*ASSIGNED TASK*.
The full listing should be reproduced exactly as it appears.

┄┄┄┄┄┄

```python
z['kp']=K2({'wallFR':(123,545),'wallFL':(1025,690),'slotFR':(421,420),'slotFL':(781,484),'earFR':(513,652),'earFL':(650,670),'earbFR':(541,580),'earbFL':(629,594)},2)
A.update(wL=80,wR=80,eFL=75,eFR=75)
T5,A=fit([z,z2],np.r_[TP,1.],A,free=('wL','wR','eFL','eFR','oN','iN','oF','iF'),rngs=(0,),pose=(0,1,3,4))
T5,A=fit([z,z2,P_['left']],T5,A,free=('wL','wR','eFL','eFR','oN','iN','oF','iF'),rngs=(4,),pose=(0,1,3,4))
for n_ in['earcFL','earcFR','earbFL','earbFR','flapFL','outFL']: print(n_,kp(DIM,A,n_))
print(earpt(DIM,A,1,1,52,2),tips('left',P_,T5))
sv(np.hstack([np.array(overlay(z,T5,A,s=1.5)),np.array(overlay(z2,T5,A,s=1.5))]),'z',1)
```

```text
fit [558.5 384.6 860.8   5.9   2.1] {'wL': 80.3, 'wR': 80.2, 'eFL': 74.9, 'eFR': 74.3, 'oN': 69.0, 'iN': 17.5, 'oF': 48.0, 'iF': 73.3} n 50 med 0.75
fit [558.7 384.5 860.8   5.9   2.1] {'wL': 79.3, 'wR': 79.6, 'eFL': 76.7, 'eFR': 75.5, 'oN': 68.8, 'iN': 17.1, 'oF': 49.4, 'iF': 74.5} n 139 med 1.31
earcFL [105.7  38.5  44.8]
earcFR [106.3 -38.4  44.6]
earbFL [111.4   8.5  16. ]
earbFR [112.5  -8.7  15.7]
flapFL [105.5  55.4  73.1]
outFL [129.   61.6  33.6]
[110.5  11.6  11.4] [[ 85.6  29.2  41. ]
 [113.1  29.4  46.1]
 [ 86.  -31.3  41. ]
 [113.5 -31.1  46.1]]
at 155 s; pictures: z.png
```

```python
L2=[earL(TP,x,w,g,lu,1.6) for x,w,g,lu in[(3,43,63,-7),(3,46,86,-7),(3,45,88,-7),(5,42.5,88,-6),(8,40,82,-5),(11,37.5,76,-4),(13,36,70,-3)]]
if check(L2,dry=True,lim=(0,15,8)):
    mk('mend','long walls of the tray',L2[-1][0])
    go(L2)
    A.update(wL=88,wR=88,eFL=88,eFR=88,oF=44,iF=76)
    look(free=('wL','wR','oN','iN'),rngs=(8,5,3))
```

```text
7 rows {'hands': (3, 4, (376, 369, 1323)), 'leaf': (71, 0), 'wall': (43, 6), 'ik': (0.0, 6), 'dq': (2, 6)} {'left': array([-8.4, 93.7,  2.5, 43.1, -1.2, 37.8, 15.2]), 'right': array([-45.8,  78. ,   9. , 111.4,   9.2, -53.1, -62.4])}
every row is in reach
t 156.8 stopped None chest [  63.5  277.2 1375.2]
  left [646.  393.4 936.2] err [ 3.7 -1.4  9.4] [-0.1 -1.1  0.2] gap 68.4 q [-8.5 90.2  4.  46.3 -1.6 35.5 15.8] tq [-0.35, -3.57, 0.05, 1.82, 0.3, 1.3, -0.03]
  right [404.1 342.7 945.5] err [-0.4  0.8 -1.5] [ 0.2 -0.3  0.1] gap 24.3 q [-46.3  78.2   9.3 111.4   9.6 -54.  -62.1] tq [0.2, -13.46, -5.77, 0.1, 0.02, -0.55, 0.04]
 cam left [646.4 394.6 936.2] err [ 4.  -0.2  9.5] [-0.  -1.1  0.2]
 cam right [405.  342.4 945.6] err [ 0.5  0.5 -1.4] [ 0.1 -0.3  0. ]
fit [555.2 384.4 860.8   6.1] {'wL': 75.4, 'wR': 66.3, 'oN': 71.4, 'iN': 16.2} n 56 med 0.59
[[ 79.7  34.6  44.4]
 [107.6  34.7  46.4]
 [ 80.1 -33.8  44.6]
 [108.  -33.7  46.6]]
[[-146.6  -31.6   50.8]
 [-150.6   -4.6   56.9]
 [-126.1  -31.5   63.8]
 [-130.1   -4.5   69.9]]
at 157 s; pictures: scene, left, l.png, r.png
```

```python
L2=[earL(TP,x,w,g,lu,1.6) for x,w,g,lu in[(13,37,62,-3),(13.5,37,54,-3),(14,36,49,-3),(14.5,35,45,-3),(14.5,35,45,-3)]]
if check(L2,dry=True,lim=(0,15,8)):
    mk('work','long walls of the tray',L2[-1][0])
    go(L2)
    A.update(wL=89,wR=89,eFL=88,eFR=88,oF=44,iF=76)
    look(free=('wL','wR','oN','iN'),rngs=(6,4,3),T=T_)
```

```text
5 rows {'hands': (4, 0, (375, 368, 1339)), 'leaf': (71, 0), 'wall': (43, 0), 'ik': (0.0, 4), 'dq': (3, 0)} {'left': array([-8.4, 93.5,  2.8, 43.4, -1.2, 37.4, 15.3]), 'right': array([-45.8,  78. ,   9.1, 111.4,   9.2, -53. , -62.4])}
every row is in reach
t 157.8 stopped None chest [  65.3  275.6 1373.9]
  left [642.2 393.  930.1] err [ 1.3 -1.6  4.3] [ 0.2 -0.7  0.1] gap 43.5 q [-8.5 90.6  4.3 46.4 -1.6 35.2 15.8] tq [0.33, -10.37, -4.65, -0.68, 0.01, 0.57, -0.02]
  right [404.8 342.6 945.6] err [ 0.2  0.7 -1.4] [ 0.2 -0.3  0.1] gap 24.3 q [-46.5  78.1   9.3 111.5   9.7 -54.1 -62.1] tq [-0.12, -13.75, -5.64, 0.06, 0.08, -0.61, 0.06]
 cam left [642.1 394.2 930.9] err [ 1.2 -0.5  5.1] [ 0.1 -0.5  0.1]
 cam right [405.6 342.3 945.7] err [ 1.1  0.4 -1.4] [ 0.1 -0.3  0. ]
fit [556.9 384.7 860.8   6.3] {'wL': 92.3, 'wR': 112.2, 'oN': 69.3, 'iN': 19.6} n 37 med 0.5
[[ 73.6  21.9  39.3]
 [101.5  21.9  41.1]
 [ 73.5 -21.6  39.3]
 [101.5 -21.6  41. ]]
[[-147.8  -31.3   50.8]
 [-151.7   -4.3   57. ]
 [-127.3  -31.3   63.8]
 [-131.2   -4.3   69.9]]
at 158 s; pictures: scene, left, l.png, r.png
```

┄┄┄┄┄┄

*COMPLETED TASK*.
```python
z['kp']=K2({'wallFR':(123,545),'wallFL':(1025,690),'slotFR':(421,420),'slotFL':(781,484),'earFR':(513,652),'earFL':(650,670),'earbFR':(541,580),'earbFL':(629,594)},2)
A.update(wL=80,wR=80,eFL=75,eFR=75)
T5,A=fit([z,z2],np.r_[TP,1.],A,free=('wL','wR','eFL','eFR','oN','iN','oF','iF'),rngs=(0,),pose=(0,1,3,4))
T5,A=fit([z,z2,P_['left']],T5,A,free=('wL','wR','eFL','eFR','oN','iN','oF','iF'),rngs=(4,),pose=(0,1,3,4))
for n_ in['earcFL','earcFR','earbFL','earbFR','flapFL','outFL']: print(n_,kp(DIM,A,n_))
print(earpt(DIM,A,1,1,52,2),tips('left',P_,T5))
sv(np.hstack([np.array(overlay(z,T5,A,s=1.5)),np.array(overlay(z2,T5,A,s=1.5))]),'z',1)
```

```text
fit [558.5 384.6 860.8   5.9   2.1] {'wL': 80.3, 'wR': 80.2, 'eFL': 74.9, 'eFR': 74.3, 'oN': 69.0, 'iN': 17.5, 'oF': 48.0, 'iF': 73.3} n 50 med 0.75
fit [558.7 384.5 860.8   5.9   2.1] {'wL': 79.3, 'wR': 79.6, 'eFL': 76.7, 'eFR': 75.5, 'oN': 68.8, 'iN': 17.1, 'oF': 49.4, 'iF': 74.5} n 139 med 1.31
earcFL [105.7  38.5  44.8]
earcFR [106.3 -38.4  44.6]
earbFL [111.4   8.5  16. ]
earbFR [112.5  -8.7  15.7]
flapFL [105.5  55.4  73.1]
outFL [129.   61.6  33.6]
[110.5  11.6  11.4] [[ 85.6  29.2  41. ]
 [113.1  29.4  46.1]
 [ 86.  -31.3  41. ]
 [113.5 -31.1  46.1]]
at 155 s; pictures: z.png
```

```python
L2=[earL(TP,x,w,g,lu,1.6) for x,w,g,lu in[(3,43,63,-7),(3,46,86,-7),(3,45,88,-7),(5,42.5,88,-6),(8,40,82,-5),(11,37.5,76,-4),(13,36,70,-3)]]
if check(L2,dry=True,lim=(0,15,8)):
    mk('mend','long walls of the tray',L2[-1][0])
    go(L2)
    A.update(wL=88,wR=88,eFL=88,eFR=88,oF=44,iF=76)
    look(free=('wL','wR','oN','iN'),rngs=(8,5,3))
```

```text
7 rows {'hands': (3, 4, (376, 369, 1323)), 'leaf': (71, 0), 'wall': (43, 6), 'ik': (0.0, 6), 'dq': (2, 6)} {'left': array([-8.4, 93.7,  2.5, 43.1, -1.2, 37.8, 15.2]), 'right': array([-45.8,  78. ,   9. , 111.4,   9.2, -53.1, -62.4])}
every row is in reach
t 156.8 stopped None chest [  63.5  277.2 1375.2]
  left [646.  393.4 936.2] err [ 3.7 -1.4  9.4] [-0.1 -1.1  0.2] gap 68.4 q [-8.5 90.2  4.  46.3 -1.6 35.5 15.8] tq [-0.35, -3.57, 0.05, 1.82, 0.3, 1.3, -0.03]
  right [404.1 342.7 945.5] err [-0.4  0.8 -1.5] [ 0.2 -0.3  0.1] gap 24.3 q [-46.3  78.2   9.3 111.4   9.6 -54.  -62.1] tq [0.2, -13.46, -5.77, 0.1, 0.02, -0.55, 0.04]
 cam left [646.4 394.6 936.2] err [ 4.  -0.2  9.5] [-0.  -1.1  0.2]
 cam right [405.  342.4 945.6] err [ 0.5  0.5 -1.4] [ 0.1 -0.3  0. ]
fit [555.2 384.4 860.8   6.1] {'wL': 75.4, 'wR': 66.3, 'oN': 71.4, 'iN': 16.2} n 56 med 0.59
[[ 79.7  34.6  44.4]
 [107.6  34.7  46.4]
 [ 80.1 -33.8  44.6]
 [108.  -33.7  46.6]]
[[-146.6  -31.6   50.8]
 [-150.6   -4.6   56.9]
 [-126.1  -31.5   63.8]
 [-130.1   -4.5   69.9]]
at 157 s; pictures: scene, left, l.png, r.png
```

```python
L2=[earL(TP,x,w,g,lu,1.6) for x,w,g,lu in[(13,37,62,-3),(13.5,37,54,-3),(14,36,49,-3),(14.5,35,45,-3),(14.5,35,45,-3)]]
if check(L2,dry=True,lim=(0,15,8)):
    mk('work','long walls of the tray',L2[-1][0])
    go(L2)
    A.update(wL=89,wR=89,eFL=88,eFR=88,oF=44,iF=76)
    look(free=('wL','wR','oN','iN'),rngs=(6,4,3),T=T_)
```

```text
5 rows {'hands': (4, 0, (375, 368, 1339)), 'leaf': (71, 0), 'wall': (43, 0), 'ik': (0.0, 4), 'dq': (3, 0)} {'left': array([-8.4, 93.5,  2.8, 43.4, -1.2, 37.4, 15.3]), 'right': array([-45.8,  78. ,   9.1, 111.4,   9.2, -53. , -62.4])}
every row is in reach
t 157.8 stopped None chest [  65.3  275.6 1373.9]
  left [642.2 393.  930.1] err [ 1.3 -1.6  4.3] [ 0.2 -0.7  0.1] gap 43.5 q [-8.5 90.6  4.3 46.4 -1.6 35.2 15.8] tq [0.33, -10.37, -4.65, -0.68, 0.01, 0.57, -0.02]
  right [404.8 342.6 945.6] err [ 0.2  0.7 -1.4] [ 0.2 -0.3  0.1] gap 24.3 q [-46.5  78.1   9.3 111.5   9.7 -54.1 -62.1] tq [-0.12, -13.75, -5.64, 0.06, 0.08, -0.61, 0.06]
 cam left [642.1 394.2 930.9] err [ 1.2 -0.5  5.1] [ 0.1 -0.5  0.1]
 cam right [405.6 342.3 945.7] err [ 1.1  0.4 -1.4] [ 0.1 -0.3  0. ]
fit [556.9 384.7 860.8   6.3] {'wL': 92.3, 'wR': 112.2, 'oN': 69.3, 'iN': 19.6} n 37 med 0.5
[[ 73.6  21.9  39.3]
 [101.5  21.9  41.1]
 [ 73.5 -21.6  39.3]
 [101.5 -21.6  41. ]]
[[-147.8  -31.3   50.8]
 [-151.7   -4.3   57. ]
 [-127.3  -31.3   63.8]
 [-131.2   -4.3   69.9]]
at 158 s; pictures: scene, left, l.png, r.png
```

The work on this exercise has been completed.